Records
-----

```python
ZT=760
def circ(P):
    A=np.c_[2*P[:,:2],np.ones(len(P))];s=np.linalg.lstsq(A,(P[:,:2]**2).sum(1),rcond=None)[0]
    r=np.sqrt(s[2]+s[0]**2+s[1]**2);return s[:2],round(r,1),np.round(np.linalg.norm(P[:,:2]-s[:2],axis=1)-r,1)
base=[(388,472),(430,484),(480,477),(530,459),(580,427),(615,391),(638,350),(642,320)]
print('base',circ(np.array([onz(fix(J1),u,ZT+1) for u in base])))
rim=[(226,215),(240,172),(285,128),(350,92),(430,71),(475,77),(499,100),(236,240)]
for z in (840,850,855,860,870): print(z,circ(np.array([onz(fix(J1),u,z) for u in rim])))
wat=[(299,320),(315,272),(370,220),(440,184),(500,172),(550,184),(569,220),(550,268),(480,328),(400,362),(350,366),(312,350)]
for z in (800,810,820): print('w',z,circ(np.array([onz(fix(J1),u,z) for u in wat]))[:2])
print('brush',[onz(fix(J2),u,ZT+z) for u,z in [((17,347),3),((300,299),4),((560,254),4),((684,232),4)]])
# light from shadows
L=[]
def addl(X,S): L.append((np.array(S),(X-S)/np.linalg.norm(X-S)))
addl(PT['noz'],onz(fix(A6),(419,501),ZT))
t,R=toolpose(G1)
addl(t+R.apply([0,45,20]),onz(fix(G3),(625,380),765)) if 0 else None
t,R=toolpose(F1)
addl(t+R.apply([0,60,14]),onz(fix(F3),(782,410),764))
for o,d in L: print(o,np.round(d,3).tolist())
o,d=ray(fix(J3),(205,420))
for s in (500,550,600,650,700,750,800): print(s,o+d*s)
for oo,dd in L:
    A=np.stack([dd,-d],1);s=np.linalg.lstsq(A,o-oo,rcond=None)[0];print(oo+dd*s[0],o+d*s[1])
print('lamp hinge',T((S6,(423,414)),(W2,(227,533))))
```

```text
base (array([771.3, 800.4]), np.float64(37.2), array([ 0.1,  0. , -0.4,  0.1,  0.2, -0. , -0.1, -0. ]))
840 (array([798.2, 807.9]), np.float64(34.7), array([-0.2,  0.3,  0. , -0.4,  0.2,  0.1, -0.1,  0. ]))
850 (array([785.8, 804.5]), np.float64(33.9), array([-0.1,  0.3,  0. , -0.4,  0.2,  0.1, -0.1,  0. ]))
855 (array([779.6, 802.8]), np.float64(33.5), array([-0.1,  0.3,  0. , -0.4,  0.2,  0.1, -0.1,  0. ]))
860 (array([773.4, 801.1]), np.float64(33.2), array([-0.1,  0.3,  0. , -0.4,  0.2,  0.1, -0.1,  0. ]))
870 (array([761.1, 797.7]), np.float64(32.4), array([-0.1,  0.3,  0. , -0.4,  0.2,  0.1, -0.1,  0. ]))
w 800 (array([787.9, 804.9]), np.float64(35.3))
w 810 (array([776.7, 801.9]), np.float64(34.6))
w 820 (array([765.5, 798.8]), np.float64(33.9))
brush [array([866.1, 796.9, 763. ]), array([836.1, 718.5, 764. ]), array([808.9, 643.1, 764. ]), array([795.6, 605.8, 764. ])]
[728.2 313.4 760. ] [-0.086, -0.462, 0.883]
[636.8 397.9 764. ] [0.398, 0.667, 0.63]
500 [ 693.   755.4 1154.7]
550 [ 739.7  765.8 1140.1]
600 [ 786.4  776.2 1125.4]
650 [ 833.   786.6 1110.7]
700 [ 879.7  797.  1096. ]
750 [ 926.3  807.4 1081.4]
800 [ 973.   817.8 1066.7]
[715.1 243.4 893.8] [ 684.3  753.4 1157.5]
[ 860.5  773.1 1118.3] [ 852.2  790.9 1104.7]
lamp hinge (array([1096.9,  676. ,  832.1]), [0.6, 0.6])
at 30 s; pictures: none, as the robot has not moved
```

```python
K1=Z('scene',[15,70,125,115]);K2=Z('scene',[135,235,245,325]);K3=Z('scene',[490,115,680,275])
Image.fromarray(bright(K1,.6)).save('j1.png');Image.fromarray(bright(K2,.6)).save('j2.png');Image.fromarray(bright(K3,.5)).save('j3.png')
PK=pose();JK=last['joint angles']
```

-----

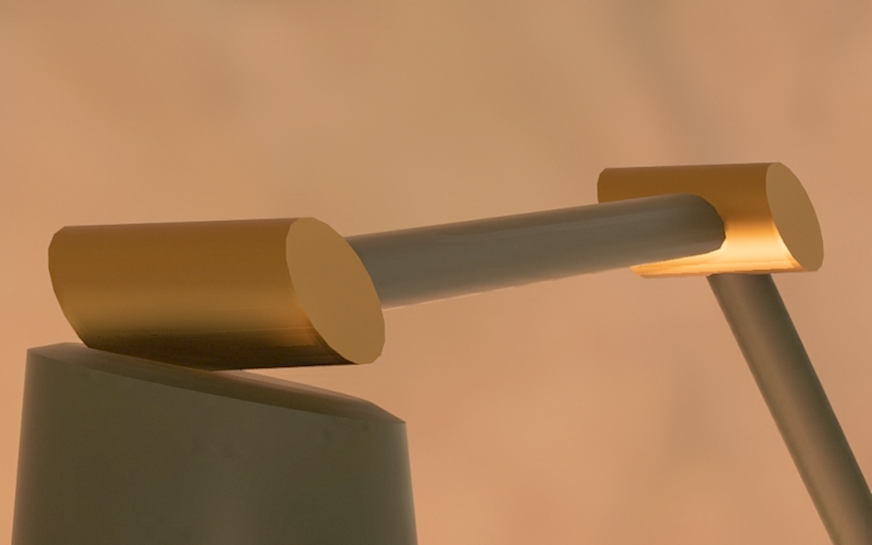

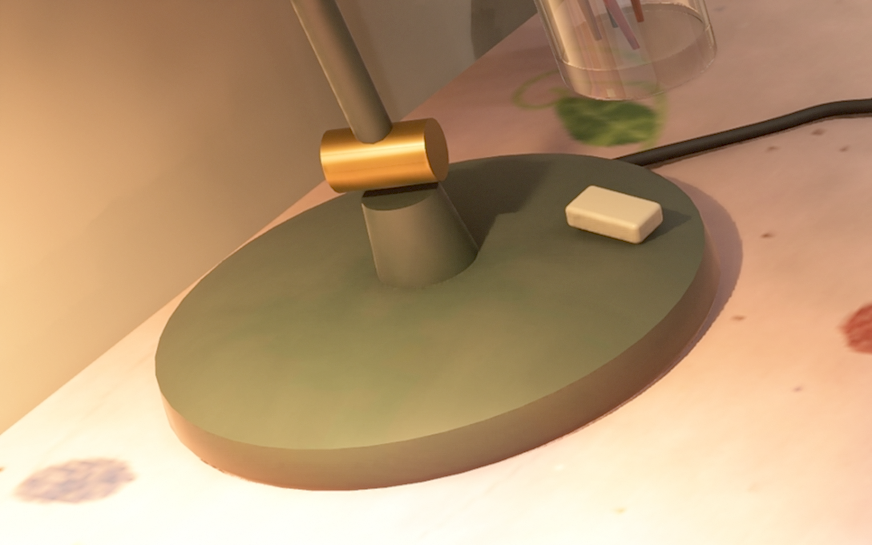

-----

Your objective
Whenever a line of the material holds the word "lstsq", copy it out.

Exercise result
    A=np.c_[2*P[:,:2],np.ones(len(P))];s=np.linalg.lstsq(A,(P[:,:2]**2).sum(1),rcond=None)[0]
    A=np.stack([dd,-d],1);s=np.linalg.lstsq(A,o-oo,rcond=None)[0];print(oo+dd*s[0],o+d*s[1])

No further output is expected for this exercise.